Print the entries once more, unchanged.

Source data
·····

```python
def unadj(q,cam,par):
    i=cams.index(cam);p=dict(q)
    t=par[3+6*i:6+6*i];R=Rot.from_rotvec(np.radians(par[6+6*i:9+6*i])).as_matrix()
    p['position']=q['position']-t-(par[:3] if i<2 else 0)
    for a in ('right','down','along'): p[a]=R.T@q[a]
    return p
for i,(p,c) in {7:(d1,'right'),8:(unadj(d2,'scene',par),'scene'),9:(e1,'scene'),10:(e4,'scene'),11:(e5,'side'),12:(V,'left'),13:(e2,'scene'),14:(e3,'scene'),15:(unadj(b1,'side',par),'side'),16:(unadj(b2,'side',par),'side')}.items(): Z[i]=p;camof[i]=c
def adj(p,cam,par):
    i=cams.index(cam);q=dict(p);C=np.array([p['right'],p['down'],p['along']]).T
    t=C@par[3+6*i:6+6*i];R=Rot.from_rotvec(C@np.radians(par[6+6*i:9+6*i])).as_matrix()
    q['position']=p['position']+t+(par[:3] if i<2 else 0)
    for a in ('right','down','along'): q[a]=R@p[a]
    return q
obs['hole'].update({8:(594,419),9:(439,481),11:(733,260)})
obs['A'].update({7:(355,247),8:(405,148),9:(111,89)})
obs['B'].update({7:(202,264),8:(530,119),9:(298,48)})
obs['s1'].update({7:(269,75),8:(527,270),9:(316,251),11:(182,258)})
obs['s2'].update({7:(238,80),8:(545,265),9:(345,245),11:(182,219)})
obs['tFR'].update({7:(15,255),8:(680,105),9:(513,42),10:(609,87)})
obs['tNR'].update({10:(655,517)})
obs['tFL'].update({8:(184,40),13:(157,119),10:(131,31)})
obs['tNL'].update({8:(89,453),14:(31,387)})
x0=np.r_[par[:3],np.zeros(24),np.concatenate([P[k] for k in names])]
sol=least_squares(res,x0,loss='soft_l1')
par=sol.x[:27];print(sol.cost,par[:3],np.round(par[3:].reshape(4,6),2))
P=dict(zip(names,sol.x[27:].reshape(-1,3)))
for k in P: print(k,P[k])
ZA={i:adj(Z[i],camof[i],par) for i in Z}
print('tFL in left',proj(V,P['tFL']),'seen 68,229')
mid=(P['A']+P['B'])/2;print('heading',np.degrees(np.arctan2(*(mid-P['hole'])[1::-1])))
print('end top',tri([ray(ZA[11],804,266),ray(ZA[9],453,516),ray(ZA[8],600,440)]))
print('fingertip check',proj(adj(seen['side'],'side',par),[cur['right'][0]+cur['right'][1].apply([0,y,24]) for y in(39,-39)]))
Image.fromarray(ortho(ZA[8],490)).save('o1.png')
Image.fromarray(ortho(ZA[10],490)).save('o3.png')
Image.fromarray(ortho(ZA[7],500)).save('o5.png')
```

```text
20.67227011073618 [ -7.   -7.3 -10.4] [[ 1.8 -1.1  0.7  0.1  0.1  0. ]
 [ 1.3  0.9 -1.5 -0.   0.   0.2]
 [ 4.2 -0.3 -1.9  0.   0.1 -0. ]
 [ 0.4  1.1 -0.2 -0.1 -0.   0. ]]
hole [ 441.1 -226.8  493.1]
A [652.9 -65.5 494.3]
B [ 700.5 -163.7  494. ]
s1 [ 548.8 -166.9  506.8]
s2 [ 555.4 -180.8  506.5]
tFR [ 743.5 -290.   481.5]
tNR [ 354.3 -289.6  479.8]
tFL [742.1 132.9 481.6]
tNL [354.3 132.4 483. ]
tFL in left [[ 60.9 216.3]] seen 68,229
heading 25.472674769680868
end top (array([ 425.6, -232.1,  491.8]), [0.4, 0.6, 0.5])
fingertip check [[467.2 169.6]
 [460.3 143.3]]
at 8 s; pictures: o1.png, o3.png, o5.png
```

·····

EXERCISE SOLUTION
```python
def unadj(q,cam,par):
    i=cams.index(cam);p=dict(q)
    t=par[3+6*i:6+6*i];R=Rot.from_rotvec(np.radians(par[6+6*i:9+6*i])).as_matrix()
    p['position']=q['position']-t-(par[:3] if i<2 else 0)
    for a in ('right','down','along'): p[a]=R.T@q[a]
    return p
for i,(p,c) in {7:(d1,'right'),8:(unadj(d2,'scene',par),'scene'),9:(e1,'scene'),10:(e4,'scene'),11:(e5,'side'),12:(V,'left'),13:(e2,'scene'),14:(e3,'scene'),15:(unadj(b1,'side',par),'side'),16:(unadj(b2,'side',par),'side')}.items(): Z[i]=p;camof[i]=c
def adj(p,cam,par):
    i=cams.index(cam);q=dict(p);C=np.array([p['right'],p['down'],p['along']]).T
    t=C@par[3+6*i:6+6*i];R=Rot.from_rotvec(C@np.radians(par[6+6*i:9+6*i])).as_matrix()
    q['position']=p['position']+t+(par[:3] if i<2 else 0)
    for a in ('right','down','along'): q[a]=R@p[a]
    return q
obs['hole'].update({8:(594,419),9:(439,481),11:(733,260)})
obs['A'].update({7:(355,247),8:(405,148),9:(111,89)})
obs['B'].update({7:(202,264),8:(530,119),9:(298,48)})
obs['s1'].update({7:(269,75),8:(527,270),9:(316,251),11:(182,258)})
obs['s2'].update({7:(238,80),8:(545,265),9:(345,245),11:(182,219)})
obs['tFR'].update({7:(15,255),8:(680,105),9:(513,42),10:(609,87)})
obs['tNR'].update({10:(655,517)})
obs['tFL'].update({8:(184,40),13:(157,119),10:(131,31)})
obs['tNL'].update({8:(89,453),14:(31,387)})
x0=np.r_[par[:3],np.zeros(24),np.concatenate([P[k] for k in names])]
sol=least_squares(res,x0,loss='soft_l1')
par=sol.x[:27];print(sol.cost,par[:3],np.round(par[3:].reshape(4,6),2))
P=dict(zip(names,sol.x[27:].reshape(-1,3)))
for k in P: print(k,P[k])
ZA={i:adj(Z[i],camof[i],par) for i in Z}
print('tFL in left',proj(V,P['tFL']),'seen 68,229')
mid=(P['A']+P['B'])/2;print('heading',np.degrees(np.arctan2(*(mid-P['hole'])[1::-1])))
print('end top',tri([ray(ZA[11],804,266),ray(ZA[9],453,516),ray(ZA[8],600,440)]))
print('fingertip check',proj(adj(seen['side'],'side',par),[cur['right'][0]+cur['right'][1].apply([0,y,24]) for y in(39,-39)]))
Image.fromarray(ortho(ZA[8],490)).save('o1.png')
Image.fromarray(ortho(ZA[10],490)).save('o3.png')
Image.fromarray(ortho(ZA[7],500)).save('o5.png')
```

```text
20.67227011073618 [ -7.   -7.3 -10.4] [[ 1.8 -1.1  0.7  0.1  0.1  0. ]
 [ 1.3  0.9 -1.5 -0.   0.   0.2]
 [ 4.2 -0.3 -1.9  0.   0.1 -0. ]
 [ 0.4  1.1 -0.2 -0.1 -0.   0. ]]
hole [ 441.1 -226.8  493.1]
A [652.9 -65.5 494.3]
B [ 700.5 -163.7  494. ]
s1 [ 548.8 -166.9  506.8]
s2 [ 555.4 -180.8  506.5]
tFR [ 743.5 -290.   481.5]
tNR [ 354.3 -289.6  479.8]
tFL [742.1 132.9 481.6]
tNL [354.3 132.4 483. ]
tFL in left [[ 60.9 216.3]] seen 68,229
heading 25.472674769680868
end top (array([ 425.6, -232.1,  491.8]), [0.4, 0.6, 0.5])
fingertip check [[467.2 169.6]
 [460.3 143.3]]
at 8 s; pictures: o1.png, o3.png, o5.png
```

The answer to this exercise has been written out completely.